Sometimes its as simple, as a song on a continual loop in my mind. This can be a good thing or a bad thing, depending on what song gets in the loop (even hearing spinets of some artists like Lady Gaga, can get them stuck in my mind for hours. While I don’t hate Lady Gaga (I admit, shes got some catchy tunes), I don’t like her THAT much lol). Other times, I will maul over some newly learned (or old stored) piece of information or knowledge over and over, considering it from many angles. And other times it will be some unintelligible, indescribable thought process. Something that somehow makes sence to me, but would probley baffle the holy hell out of anyone else. This is something I have always done to pass the time over the years.
I have at times learned from these times of inner focus. Made connections that were before missed, due to the distraction of concentrating on looking for the connection. But mostly, just a lot of songs. And a whole lot of unintelligible thought process that would land me in the Lonnie bin if I ever put them on paper (I guess I better start packing LOL).

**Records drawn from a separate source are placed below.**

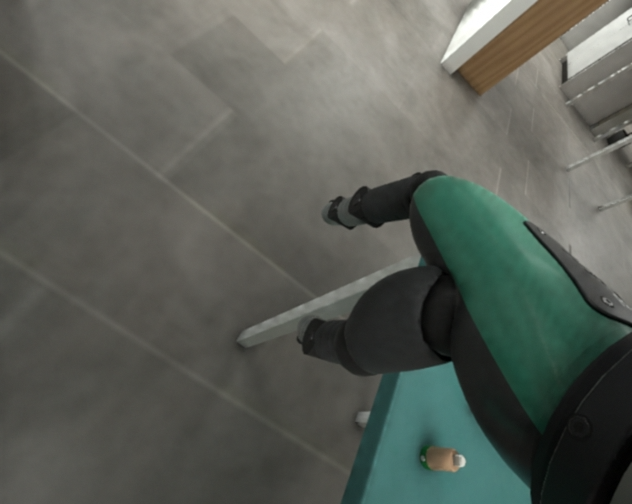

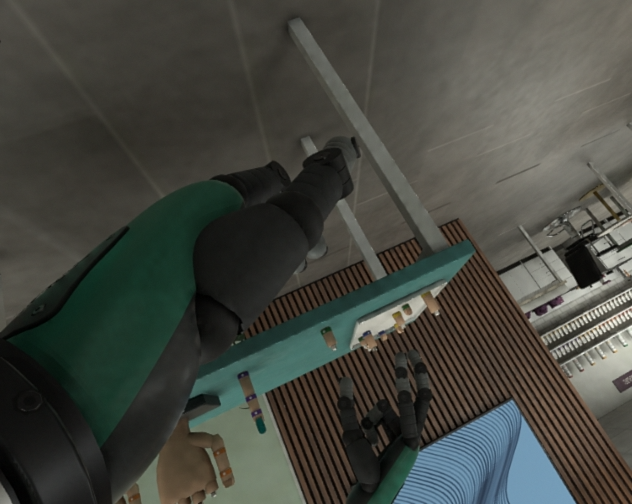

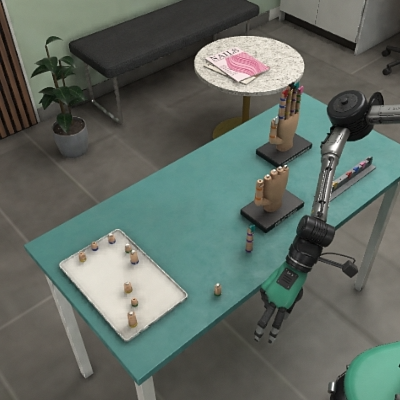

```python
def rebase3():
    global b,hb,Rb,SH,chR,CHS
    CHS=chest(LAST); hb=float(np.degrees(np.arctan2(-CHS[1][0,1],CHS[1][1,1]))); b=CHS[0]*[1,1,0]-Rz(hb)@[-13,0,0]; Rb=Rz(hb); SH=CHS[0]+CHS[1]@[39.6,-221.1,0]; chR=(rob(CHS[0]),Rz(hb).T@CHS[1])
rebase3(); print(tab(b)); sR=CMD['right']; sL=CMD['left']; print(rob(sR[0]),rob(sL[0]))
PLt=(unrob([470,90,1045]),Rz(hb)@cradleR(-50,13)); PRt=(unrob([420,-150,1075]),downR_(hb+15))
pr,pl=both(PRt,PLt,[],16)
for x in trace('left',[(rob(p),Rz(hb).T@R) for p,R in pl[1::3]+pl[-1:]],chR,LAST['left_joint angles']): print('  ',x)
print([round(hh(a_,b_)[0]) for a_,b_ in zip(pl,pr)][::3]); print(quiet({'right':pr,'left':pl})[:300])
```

Though these times of, I suppose, “self exploration” can be enjoyable, I now admit that its mostly a diversion tactic. A coping technique of sorts. A way of pushing out and ignoring reality, even if just for a little while.

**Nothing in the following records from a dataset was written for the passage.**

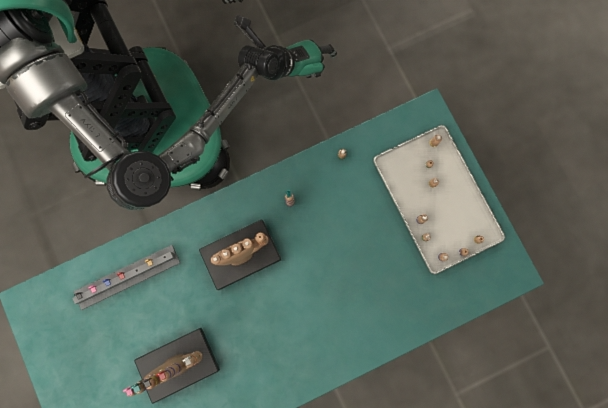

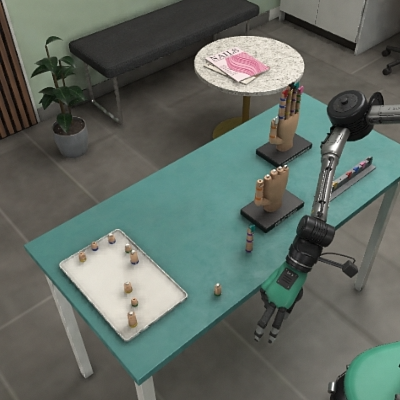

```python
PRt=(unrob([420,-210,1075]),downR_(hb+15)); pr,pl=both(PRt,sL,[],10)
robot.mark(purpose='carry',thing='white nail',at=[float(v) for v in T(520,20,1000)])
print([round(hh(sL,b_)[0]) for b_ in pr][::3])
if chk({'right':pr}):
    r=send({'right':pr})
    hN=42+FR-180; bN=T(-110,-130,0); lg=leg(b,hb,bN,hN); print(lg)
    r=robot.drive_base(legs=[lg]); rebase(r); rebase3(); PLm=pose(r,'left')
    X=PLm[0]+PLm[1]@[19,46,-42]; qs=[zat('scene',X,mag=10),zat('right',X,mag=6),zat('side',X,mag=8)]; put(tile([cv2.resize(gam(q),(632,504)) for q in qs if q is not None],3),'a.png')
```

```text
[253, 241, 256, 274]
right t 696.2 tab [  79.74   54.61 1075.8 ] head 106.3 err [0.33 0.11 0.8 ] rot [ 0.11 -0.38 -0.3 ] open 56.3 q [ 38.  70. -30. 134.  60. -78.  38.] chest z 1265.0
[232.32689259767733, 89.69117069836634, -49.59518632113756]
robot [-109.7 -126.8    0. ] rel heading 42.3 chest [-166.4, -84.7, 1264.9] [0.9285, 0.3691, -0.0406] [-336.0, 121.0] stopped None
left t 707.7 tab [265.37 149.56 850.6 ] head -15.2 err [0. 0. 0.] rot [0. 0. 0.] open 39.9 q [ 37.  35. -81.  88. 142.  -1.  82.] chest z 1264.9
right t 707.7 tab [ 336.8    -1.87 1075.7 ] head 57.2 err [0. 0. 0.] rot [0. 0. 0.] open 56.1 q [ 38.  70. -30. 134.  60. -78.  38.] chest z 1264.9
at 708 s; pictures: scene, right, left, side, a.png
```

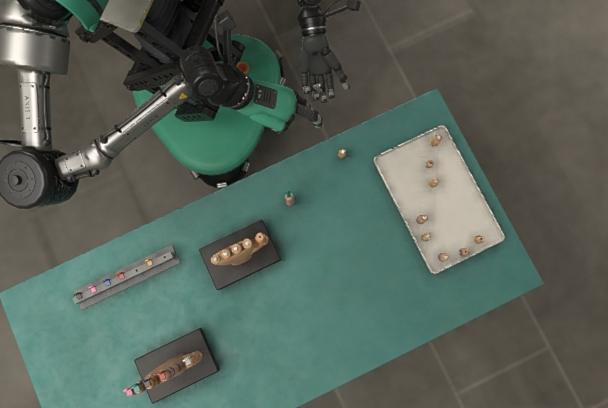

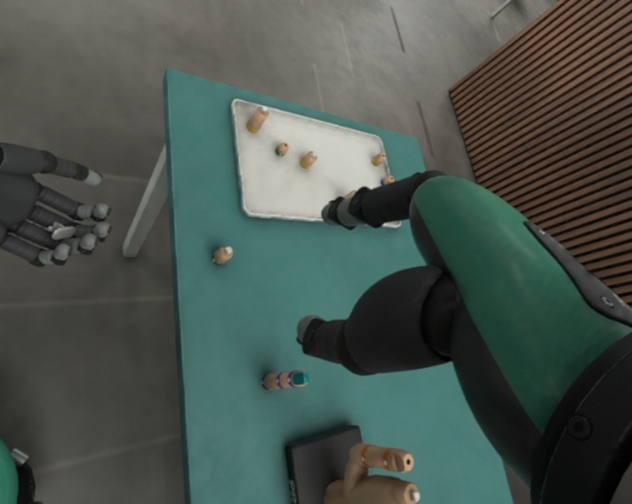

Realities like my home situation, my work situation, and any number of other problems that are and not associated with the 2. And there are also the bigger realities, the big picture. Things like living in failing empires, a planet in decline, and a seemingly bleak road map ahead.
For me, reality is like that TV commercial showing all the starving kids from some very poor country somewhere in the world. No one likes to see it. And though you often feel a pang of guilt, you find yourself changing the channel or fast forwarding the DVR.
The problem with this, is when you get this kind of thing on a collective scale. When the population en-mass “shuts down”, nothing gets done. And more importantly, those who are awake and alert, can act with almost total impunity.
So at the risk of labeling myself a hypocrite, I have to tell folks to think twice about just “accepting” what you hear, falling into the negative mind frame that says “It will never change. I am far to small to make a difference”.
I had thought the exact same thing about both gay marriage and marijuana legality, just a few years ago. Though it was one of those things that would be a part of an ideal world, I just didn’t see it.
But when it comes to gay marriage, the US alone is now in the double digits, in terms of states that allow it.
And for marijuana, studies are released almost DAILY, that shoot holes in the old guarded thought processes that govern the current status of marijuana legality. And more and more people are coming out FOR legalization, even those you would have never expected, such as high ranking members of law enforcement and city mayors.
Its getting harder and harder, to hide behind the old rule that is “drugs like THC are BAD!”. And more importantly, its getting harder and harder to hide the REAL prohibition agenda, protecting a thriving (yet arguably deadly) industry of “legal” drugs.
It shows that almost anything is possible. But change won’t come by putting on the blinders.